You can not walk me down the isle,
Nor can you see,
My little one smile,
I do not know,
What I will do,
When these things come to pass.
I cry and scream,
But you can not hear,
What I have to say.
I want to see you one last time,
But I know,
I'll have to wait.
Until the veil has thinned,
And the wheel turns once more,
When Samhain has come,
Then I can see you again.

Wednesday, October 3, 2012

Just thought you should know...


Since I have decided to embrace my religion I thought it would be a good idea to write it down. It's not really a religion, more like a thought process, but I will use the word religion because it is easier. Being a curious creature I can't help but learn new and exciting things. The different religions of this world is no exception. Through my learning I have found that I don't like structured religion. I don't like people telling me what to believe, what I can and can't do, and how to worship. The closest religion/belief system that matches what I believe is Paganism. Paganism is a nature based belief system. There are no rules saying you have to believe this and you can't believe that. There is freedom in this. You worship what God(s)/Goddess(es) that call to you and you can do it your way.

Since I brought up Deity let me explain my idea of Deity. There is only one being that created everything. That being is neither male nor female, it is both. Now some religions only believe and worship the male aspect of this Creator as a God. While others only believe and worship the female aspect as a Goddess. Then there are some that worship both aspects as a God and Goddess. I belong to the later. There is something comforting and balanced about this that calls out to my unbalanced mind. I also believe that there is no right or wrong when it comes to how and what you worship. To me there isn't one true religion. How does one decide if your religion is the one true religion? The followers of the one true religion believe that everyone who doesn't believe is going to hell/Hades/whatever you want to call it. Well if everyone thinks that their religion is the one true religion the hell is going to be awful crowded.

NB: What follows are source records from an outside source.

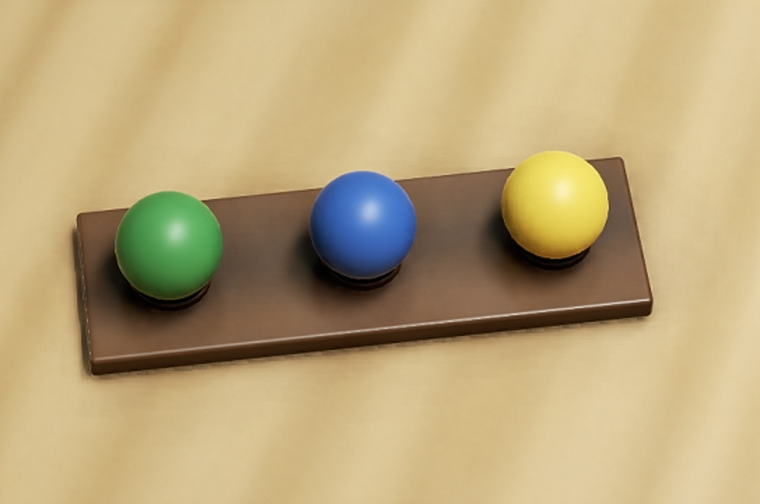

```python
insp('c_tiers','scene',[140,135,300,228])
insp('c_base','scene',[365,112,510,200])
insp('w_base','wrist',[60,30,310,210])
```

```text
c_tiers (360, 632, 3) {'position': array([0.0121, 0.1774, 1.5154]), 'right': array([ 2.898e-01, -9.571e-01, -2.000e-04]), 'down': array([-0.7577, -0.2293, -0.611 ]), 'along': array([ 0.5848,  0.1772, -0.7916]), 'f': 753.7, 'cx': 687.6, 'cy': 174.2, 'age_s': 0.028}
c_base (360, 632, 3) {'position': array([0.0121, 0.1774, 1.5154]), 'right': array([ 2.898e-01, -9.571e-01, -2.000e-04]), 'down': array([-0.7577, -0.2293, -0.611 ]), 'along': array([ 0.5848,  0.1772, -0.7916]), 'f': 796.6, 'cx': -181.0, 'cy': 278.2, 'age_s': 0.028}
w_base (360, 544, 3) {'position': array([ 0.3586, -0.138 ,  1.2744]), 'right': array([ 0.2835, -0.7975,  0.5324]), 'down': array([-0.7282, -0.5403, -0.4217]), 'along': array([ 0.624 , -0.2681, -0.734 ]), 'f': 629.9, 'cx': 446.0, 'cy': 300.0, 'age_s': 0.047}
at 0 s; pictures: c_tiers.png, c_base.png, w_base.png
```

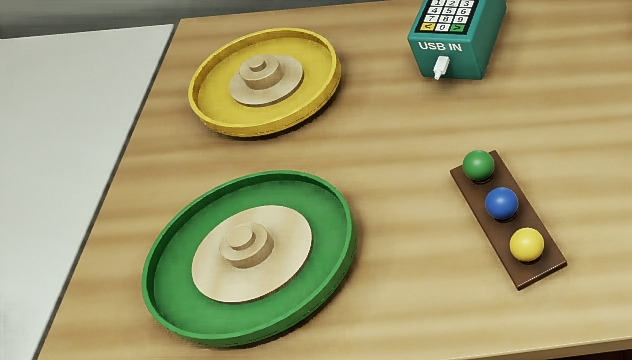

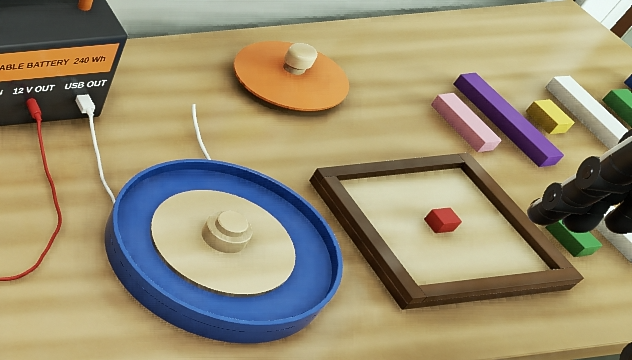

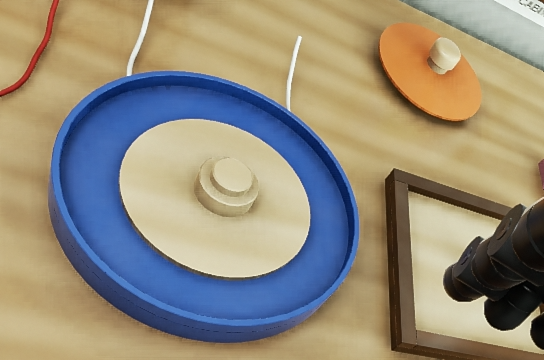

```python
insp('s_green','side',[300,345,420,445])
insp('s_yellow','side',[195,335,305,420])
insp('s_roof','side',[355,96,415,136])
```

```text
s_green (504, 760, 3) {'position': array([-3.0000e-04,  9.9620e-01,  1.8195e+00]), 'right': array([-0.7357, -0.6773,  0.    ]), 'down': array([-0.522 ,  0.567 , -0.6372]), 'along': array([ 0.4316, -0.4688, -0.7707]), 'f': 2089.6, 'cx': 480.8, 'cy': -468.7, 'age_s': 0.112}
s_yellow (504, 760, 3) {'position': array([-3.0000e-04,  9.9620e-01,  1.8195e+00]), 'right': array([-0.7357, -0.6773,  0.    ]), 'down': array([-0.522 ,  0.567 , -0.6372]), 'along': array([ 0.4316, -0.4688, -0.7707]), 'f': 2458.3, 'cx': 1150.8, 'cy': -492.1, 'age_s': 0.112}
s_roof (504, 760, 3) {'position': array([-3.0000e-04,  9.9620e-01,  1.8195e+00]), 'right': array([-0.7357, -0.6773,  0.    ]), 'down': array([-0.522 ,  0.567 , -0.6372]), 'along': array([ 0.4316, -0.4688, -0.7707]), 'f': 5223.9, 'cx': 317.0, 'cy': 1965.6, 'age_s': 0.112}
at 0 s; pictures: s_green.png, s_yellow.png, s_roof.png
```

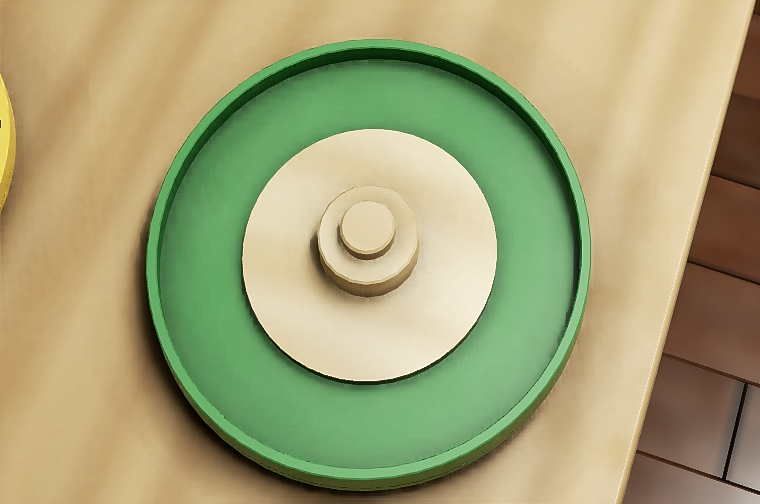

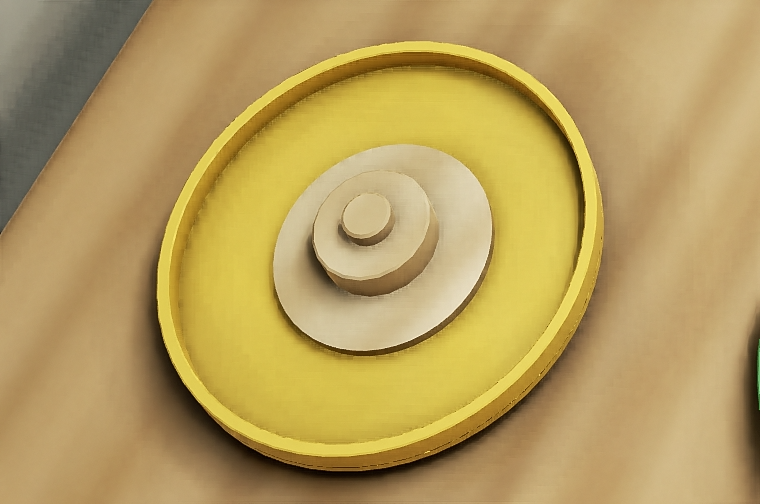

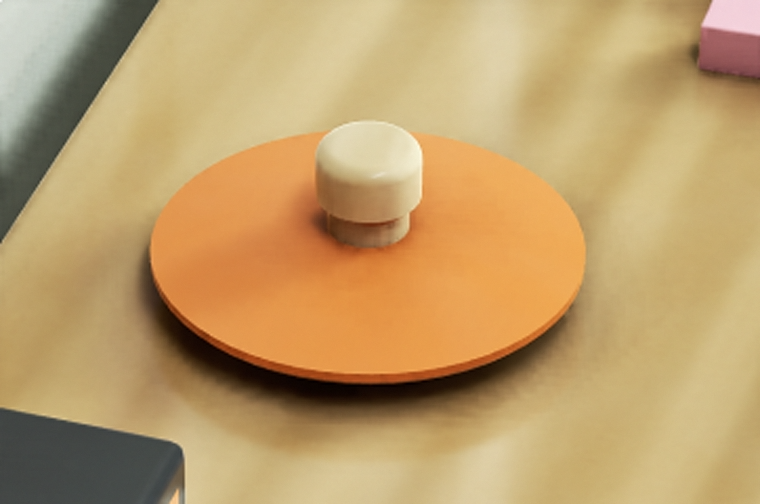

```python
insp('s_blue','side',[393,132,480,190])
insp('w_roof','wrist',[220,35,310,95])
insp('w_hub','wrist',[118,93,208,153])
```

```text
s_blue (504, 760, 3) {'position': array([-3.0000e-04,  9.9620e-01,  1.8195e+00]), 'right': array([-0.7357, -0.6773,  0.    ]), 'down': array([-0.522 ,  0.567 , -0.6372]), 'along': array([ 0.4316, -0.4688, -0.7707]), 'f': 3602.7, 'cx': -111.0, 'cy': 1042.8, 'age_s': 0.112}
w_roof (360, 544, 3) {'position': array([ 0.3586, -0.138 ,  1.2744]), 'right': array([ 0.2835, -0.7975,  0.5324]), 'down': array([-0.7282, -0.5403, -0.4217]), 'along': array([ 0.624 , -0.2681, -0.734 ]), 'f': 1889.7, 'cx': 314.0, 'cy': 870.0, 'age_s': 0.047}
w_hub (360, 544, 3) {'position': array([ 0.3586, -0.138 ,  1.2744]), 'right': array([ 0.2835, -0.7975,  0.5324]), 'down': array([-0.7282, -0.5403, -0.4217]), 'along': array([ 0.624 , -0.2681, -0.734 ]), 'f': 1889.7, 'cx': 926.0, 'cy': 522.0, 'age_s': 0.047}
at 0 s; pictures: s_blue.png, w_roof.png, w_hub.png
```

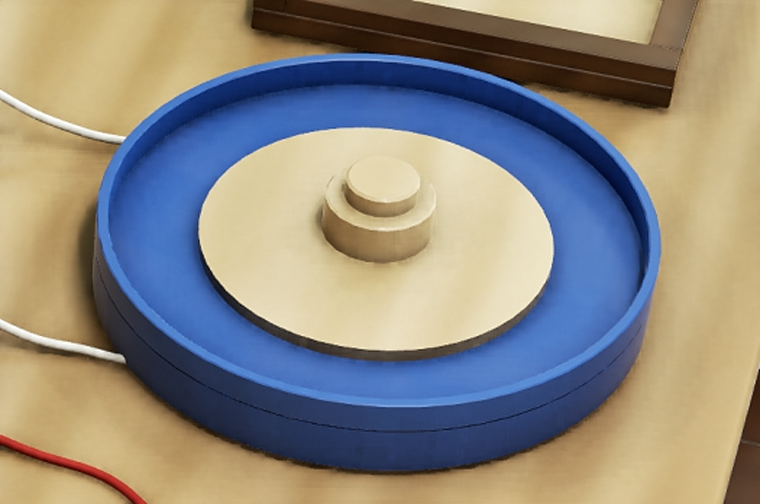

Let me ask you this and I want you to actually think about it. If hell means being separated from your Deity of choice the couldn't you say that living is a form of hell?

This brings up my next point... reincarnation. I choose to believe in reincarnation because I can't imagine any Deity giving you only one chance to get things right, while giving you multiple things to choose from.

These things bring me comfort and make loosing loved ones a little easier. It's important now more than ever as I watch my Dad as he lays here dying. I know some of you reading this won't agree with what I believe, but please understand my reasons.... and don't try to talk me out of what I believe because you won't change my mind.  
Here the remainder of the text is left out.